Eloge de la différence : La génétique et les hommes
de Albert Jacquard

critiqué par Elya, le 8 avril 2013
(Savoie - 34 ans)


La note:  étoiles
Racisme, hasard... la génétique appliquée à notre quotidien
Après la lecture de La mal-mesure de l’homme de Stephen Jay Gould, une seule envie ; celle de comprendre plus précisément ce que des mots tels que « racisme », « déterminisme biologique » ou encore « génétique » sous-entendent d’un point de vue scientifique. Les journalistes et essayistes ayant pignon sur rue n’hésitent pas à les employer à tout va, sans souvent prendre le temps de les définir.

Edité pour la première fois en 1975, Éloge de la différence appartient aux premières œuvres d’Albert Jacquard qui a depuis multiplié les ouvrages et les interventions dans divers médias. Généticien de formation, cette personnalité française se positionne parmi les vulgarisateurs scientifiques les plus connus en France. Il ose également aborder des thèmes de société comme l’écologie ou les « inégalités ».
Dans cet essai de 1975, il utilise ses connaissances de biologiste pour souligner une aberration malheureusement fréquente encore aujourd’hui : celle consistant à vouloir systématiquement faire des groupements entre les hommes, qui plus est souvent hiérarchiques. Il conclut d’ailleurs sur ces mots qui synthétisent les différents chapitres et qu’il serait peut-être bon d’apprendre par cœur tellement ce qu’ils sous-tendent est fondamental:

« La leçon première de la génétique est que les individus, tous différents, ne peuvent être classés, évalués, ordonnés : la définition de « races », utile pour certaines recherches, ne peut être qu’arbitraire et imprécise ; l’interrogation sur le « moins bon » et le « meilleur » est sans réponse ; la qualité spécifique de l’Homme, l’intelligence, dont il est si fier, échappe pour l’essentiel à nos techniques d’analyse ; les tentatives passées d’ »amélioration » biologique de l’Homme ont été parfois simplement ridicules, le plus souvent criminelles à l’égard des individus, dévastatrices pour le groupe. »

Les propos d’Albert Jacquard sont bien loin d’être moralisateurs. Il précise à différentes reprises qu’il tente d’exposer des connaissances avérées mais que le lecteur peut en faire ce qu’il souhaite ; mais il connaîtra au moins les bases de la génétique.

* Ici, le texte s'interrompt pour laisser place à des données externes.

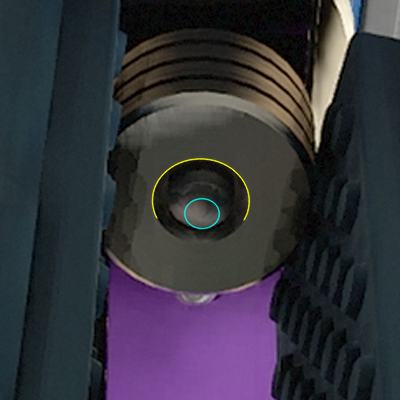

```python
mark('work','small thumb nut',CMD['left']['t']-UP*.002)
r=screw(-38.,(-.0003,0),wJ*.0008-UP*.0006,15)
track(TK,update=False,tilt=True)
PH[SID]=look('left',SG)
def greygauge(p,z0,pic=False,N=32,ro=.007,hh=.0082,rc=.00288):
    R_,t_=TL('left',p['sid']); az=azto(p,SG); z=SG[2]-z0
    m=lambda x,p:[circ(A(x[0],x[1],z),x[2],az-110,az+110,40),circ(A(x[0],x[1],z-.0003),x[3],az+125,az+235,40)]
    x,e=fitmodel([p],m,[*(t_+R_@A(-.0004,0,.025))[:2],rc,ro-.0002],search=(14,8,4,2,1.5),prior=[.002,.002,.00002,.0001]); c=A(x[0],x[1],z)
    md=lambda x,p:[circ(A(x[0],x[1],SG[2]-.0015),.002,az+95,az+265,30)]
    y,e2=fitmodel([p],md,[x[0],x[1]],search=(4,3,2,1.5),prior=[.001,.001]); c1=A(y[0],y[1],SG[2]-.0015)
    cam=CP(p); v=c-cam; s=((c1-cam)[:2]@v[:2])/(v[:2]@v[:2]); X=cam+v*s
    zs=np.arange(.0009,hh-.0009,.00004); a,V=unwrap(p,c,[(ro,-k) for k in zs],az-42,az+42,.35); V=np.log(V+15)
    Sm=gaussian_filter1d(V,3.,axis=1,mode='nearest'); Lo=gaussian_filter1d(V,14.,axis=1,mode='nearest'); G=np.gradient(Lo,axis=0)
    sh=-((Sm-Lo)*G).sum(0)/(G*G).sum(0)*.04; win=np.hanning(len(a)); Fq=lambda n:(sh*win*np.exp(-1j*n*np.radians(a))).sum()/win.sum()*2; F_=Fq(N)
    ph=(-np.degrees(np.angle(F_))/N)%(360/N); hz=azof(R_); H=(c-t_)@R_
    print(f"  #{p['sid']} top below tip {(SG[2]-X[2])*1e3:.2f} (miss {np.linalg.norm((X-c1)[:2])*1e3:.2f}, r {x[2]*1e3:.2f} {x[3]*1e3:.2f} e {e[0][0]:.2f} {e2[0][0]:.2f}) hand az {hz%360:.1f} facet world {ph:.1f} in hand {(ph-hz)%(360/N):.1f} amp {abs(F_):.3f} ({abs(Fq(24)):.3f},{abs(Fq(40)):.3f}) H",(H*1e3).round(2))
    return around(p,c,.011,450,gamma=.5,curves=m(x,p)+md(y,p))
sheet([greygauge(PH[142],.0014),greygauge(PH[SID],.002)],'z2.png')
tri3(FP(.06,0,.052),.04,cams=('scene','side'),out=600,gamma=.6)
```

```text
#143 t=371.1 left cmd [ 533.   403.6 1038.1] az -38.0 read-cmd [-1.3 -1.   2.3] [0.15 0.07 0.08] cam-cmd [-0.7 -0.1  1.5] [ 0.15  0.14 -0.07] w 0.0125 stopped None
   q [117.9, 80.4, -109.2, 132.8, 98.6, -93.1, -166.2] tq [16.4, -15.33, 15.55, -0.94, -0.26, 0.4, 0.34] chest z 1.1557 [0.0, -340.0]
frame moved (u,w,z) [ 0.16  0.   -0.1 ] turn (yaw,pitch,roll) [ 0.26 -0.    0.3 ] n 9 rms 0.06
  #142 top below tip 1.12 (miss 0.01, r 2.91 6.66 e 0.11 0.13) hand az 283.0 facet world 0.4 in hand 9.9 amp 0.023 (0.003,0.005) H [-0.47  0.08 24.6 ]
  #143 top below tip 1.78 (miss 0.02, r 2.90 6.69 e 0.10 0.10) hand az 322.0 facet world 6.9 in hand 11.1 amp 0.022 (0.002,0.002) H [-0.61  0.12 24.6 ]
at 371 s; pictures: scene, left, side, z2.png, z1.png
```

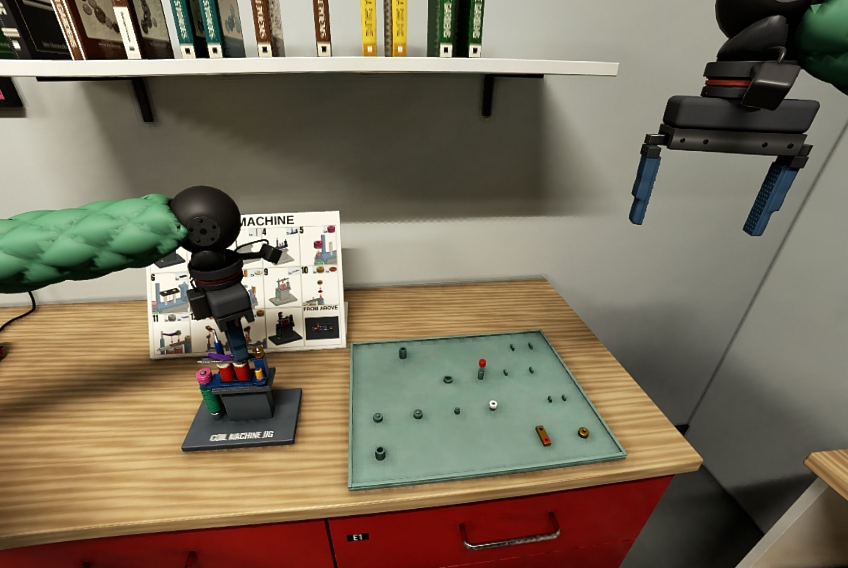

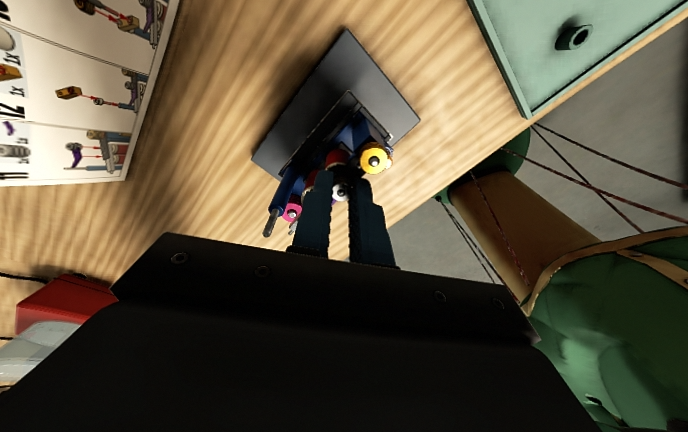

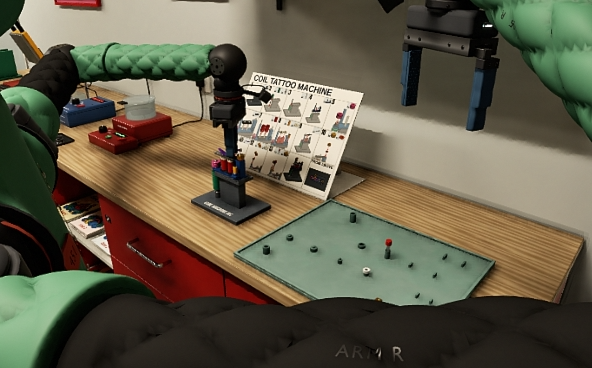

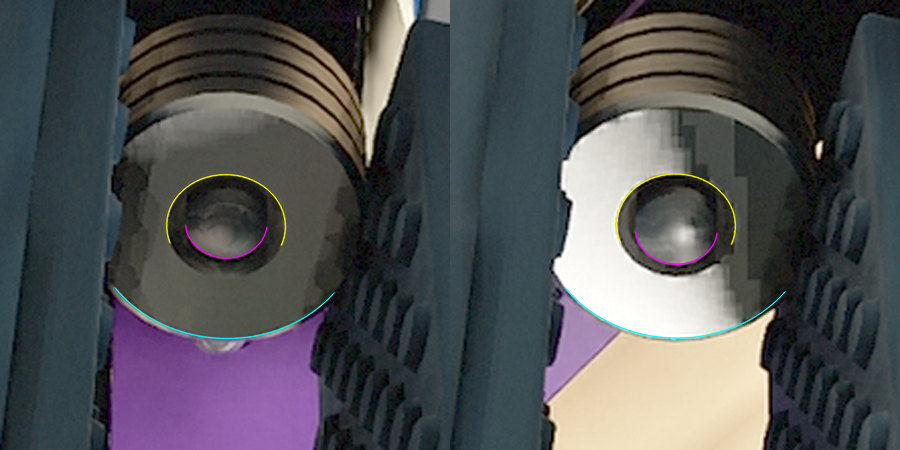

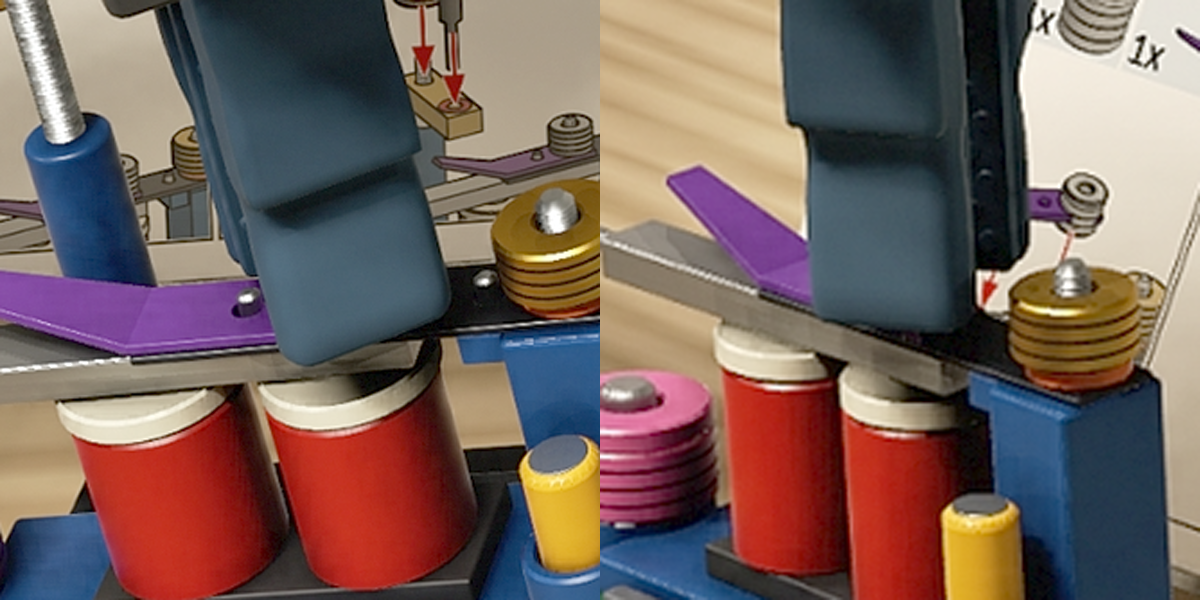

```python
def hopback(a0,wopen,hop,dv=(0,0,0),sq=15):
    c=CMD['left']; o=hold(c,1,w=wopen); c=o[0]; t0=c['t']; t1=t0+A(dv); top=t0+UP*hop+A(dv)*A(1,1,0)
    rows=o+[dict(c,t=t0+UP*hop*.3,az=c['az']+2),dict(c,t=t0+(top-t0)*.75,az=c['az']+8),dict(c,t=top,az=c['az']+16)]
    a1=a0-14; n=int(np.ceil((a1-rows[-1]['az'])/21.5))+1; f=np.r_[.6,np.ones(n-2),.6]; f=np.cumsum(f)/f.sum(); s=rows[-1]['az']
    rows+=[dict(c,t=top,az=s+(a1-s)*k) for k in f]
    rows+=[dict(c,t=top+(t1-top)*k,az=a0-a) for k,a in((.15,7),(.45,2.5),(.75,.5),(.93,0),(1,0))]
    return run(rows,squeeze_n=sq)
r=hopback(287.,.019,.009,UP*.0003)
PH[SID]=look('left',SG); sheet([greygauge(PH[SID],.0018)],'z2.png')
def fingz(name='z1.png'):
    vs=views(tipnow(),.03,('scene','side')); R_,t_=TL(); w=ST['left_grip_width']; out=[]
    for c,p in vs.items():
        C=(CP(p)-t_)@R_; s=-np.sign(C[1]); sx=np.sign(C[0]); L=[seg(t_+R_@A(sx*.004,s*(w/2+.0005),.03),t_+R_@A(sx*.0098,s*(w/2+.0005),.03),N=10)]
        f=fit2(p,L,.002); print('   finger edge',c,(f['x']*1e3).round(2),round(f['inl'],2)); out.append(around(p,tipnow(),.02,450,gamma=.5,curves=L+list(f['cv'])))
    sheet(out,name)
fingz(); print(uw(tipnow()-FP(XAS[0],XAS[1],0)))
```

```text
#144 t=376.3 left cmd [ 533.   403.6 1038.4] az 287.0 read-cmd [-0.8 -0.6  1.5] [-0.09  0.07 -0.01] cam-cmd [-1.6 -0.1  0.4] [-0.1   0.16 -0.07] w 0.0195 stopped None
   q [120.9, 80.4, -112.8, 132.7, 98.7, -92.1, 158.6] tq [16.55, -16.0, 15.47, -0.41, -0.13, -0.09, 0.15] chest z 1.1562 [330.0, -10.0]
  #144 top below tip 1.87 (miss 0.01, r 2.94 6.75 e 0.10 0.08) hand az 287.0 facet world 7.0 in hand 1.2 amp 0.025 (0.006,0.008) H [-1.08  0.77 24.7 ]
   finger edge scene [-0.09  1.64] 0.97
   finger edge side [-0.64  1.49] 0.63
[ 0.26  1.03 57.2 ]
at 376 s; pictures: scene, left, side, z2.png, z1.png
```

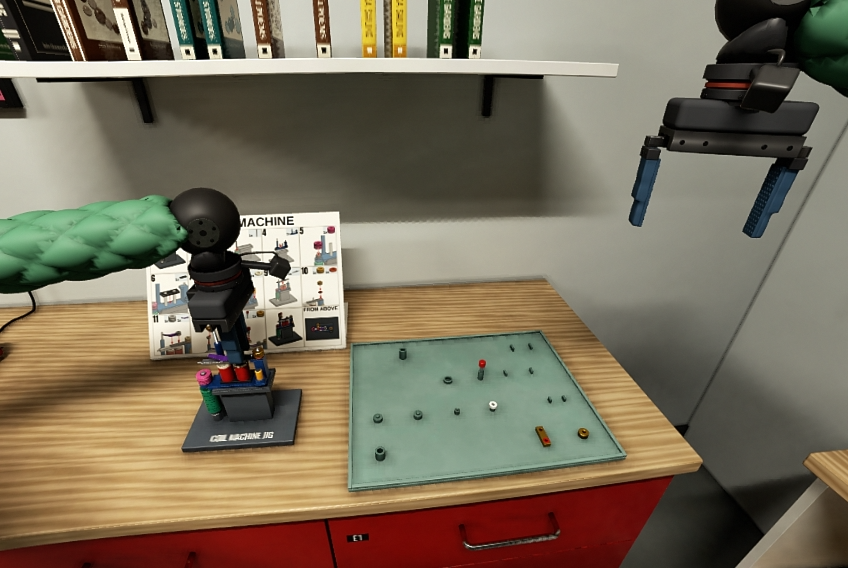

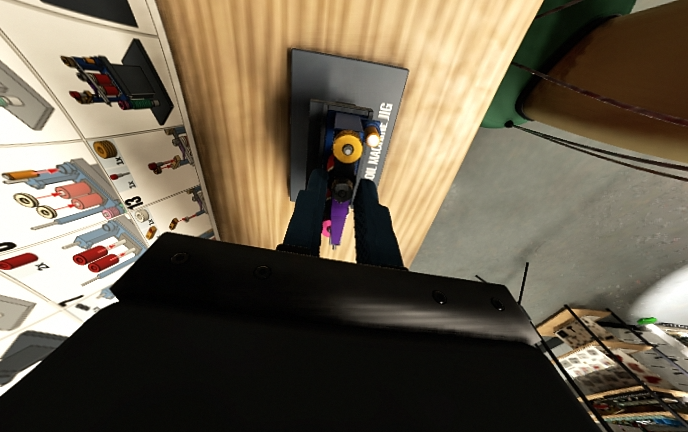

« le lecteur y trouvera moins de certitudes que de doute, moins de réponses que d’interrogations. Mais s’affranchir d’une illusion de compréhension, se débarrasser d’idées reçues, est un premier pas vers la connaissance »

Il faut un peu s’accrocher lors de ses descriptions de certaines lois de la génétique, pourtant illustrées de schémas assez clairs. L’ouvrage reste accessible globalement, il ne faut pas hésiter à survoler peut-être un peu certains passages trop techniques pour en saisir seulement l’idée générale.

J’apprécie beaucoup les précautions que prend Albert Jacquard avant d’employer des mots qui peuvent renvoyer à beaucoup de choses (ou à rien). Il définit par exemple longuement le hasard, dont on se crée souvent de fausses représentations. Le hasard n’est pas l’absence de cause mais l’absence de cause identifiable ; une nuance cruciale.
Il analyse également certaines de nos habitudes de langages absurdes et pouvant emmener à ces conceptions erronées. Nous avons notamment souvent tendance à parler d’inégalité entre les hommes. Ce terme renvoie pourtant à deux possibilités opposées : les hommes peuvent être différents ou certains supérieurs ou inférieurs à d’autres. Dire qu’ils sont inégaux est imprécis et peut devenir la base de discours creux voire dangereux.

Si la problématique du racisme vous interpelle, ce livre jette des bases accessibles pour saisir quelque peu cette idéologie si complexe. Bien qu’il soit écrit dans les années 70, son contenu est toujours cruellement d’actualité et je pense scientifiquement valide dans son ensemble.